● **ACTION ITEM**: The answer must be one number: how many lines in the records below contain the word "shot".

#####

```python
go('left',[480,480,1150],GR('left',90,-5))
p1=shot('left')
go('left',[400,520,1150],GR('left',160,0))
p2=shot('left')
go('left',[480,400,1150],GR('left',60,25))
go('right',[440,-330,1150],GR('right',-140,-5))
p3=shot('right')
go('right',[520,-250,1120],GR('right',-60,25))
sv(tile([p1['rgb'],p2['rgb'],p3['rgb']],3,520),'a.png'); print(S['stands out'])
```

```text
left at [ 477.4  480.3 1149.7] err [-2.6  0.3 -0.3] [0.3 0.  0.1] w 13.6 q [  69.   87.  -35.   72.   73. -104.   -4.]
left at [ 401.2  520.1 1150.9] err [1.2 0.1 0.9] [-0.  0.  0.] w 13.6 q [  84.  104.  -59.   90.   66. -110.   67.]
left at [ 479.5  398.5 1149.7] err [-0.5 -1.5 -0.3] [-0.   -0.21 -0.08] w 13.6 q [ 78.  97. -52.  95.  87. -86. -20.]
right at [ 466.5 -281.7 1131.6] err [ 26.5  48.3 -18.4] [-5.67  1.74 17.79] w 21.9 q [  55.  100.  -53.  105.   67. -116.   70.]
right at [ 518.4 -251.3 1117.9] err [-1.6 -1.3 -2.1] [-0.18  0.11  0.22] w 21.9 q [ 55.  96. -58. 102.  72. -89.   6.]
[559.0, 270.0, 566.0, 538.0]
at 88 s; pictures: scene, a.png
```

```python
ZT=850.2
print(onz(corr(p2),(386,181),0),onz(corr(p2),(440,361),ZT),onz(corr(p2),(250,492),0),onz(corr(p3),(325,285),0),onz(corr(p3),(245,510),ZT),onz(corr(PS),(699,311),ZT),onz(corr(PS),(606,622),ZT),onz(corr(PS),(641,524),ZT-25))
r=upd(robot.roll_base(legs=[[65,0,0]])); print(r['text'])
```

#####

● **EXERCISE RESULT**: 3